Court Opinion

ID: 9592840
Source: CourtListenerOpinion
Date Created: 2023-08-22 00:17:20.650049+00
Date Added: 2024-06-11T12:15:32.238924
License: Public Domain

Shepherd, P.J.
(concurring in part and dissenting in part). I agree with the majority in every respect except its ruling on the noncontributory pension plan. I believe it is a marital asset and should have been distributed in some manner. In Hatcher v Hatcher, 129 Mich App 753; 343 NW2d 498 (1983), we held that the only basis for not considering a noncontributory pension plan as a marital asset would be the case where the employer could unilaterally terminate it. As long as funds are in the plan, it is no more difficult to distribute than the contributory plan. In Hatcher, the trial court held a distribution of the pension in abeyance until the husband received it and we affirmed. That is not the only possible solution but I believe that if the court can, as it did here, distribute the contributory plan, for which no value was proved, it can likewise fashion an appropriate remedy for the noncontributory plan.
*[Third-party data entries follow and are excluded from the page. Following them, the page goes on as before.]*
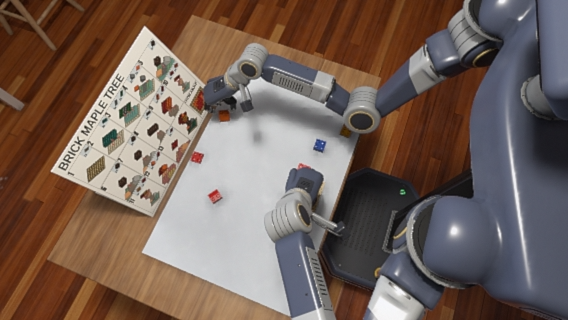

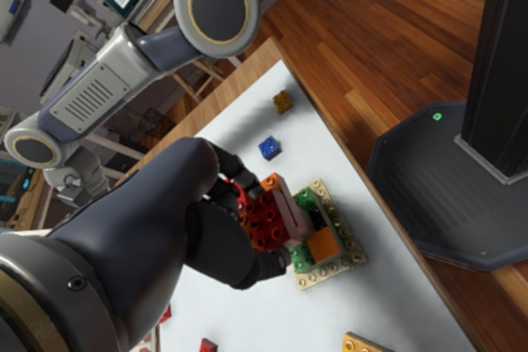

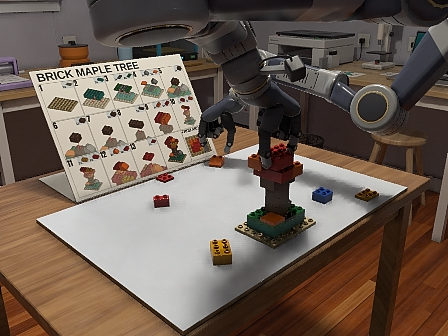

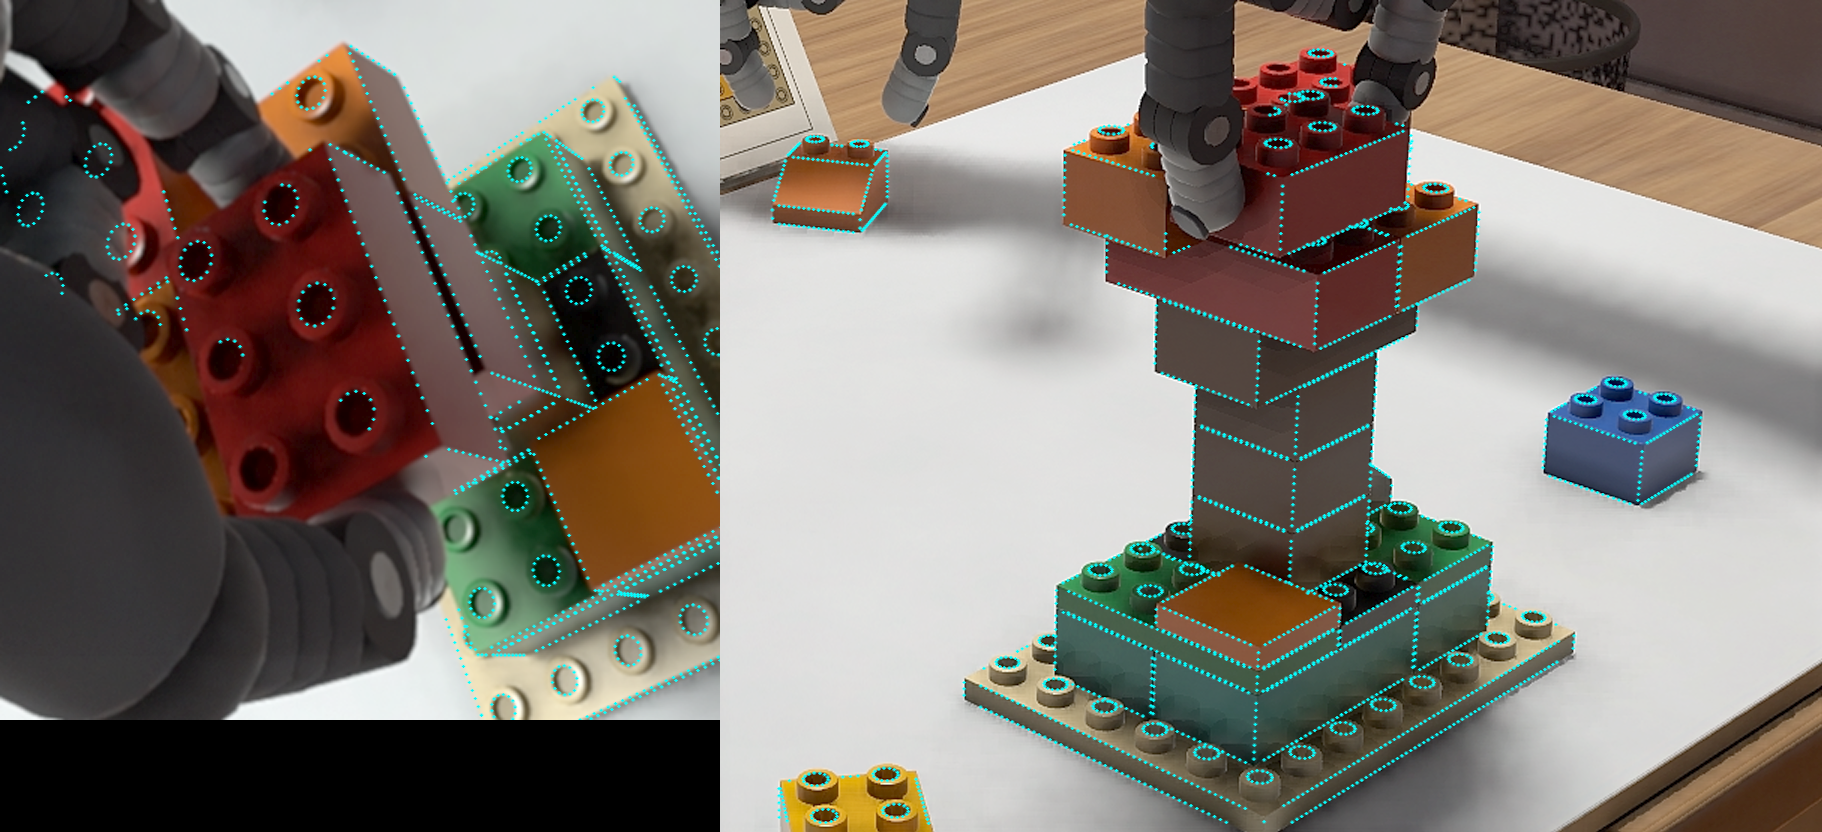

The majority remands for a hearing to determine whether the husband complied with the order to give the wife one-half of the unspecified value of the contributory plan. That will necessarily involve proof of the value of that plan. I fail to see why we allow proof of the value of one plan on remand and not the other.
In recent years there have been several cases, including Hatcher, Boyd v Boyd, 116 Mich App 774; 323 NW2d 553 (1982), and Perry v Perry, 133 *561Mich App 453; 350 NW2d 275 (1984), that demonstrate the evolution of the doctrine that pensions are a marital asset, albeit one that may be difficult to value. An asset without a presently ascertainable value is, nevertheless, an asset.
In the case of real estate where no value is proved, trial courts have no problem ordering the asset held in joint names until it is sold. In Hatcher, the same trial judge who presided in the instant case ordered the noncontributory pension plan held in abeyance until it became a liquid asset. I would, on remand, order the trial judge to fashion a Hatcher-type remedy or any other appropriate remedy that would be equitable. If his award of $100 per month alimony was designed to be a substitute for an award of a portion of the value of the noncontributory pension plan, a record to that effect should be made. This proposition was argued on appeal, but the record does not substantiate it.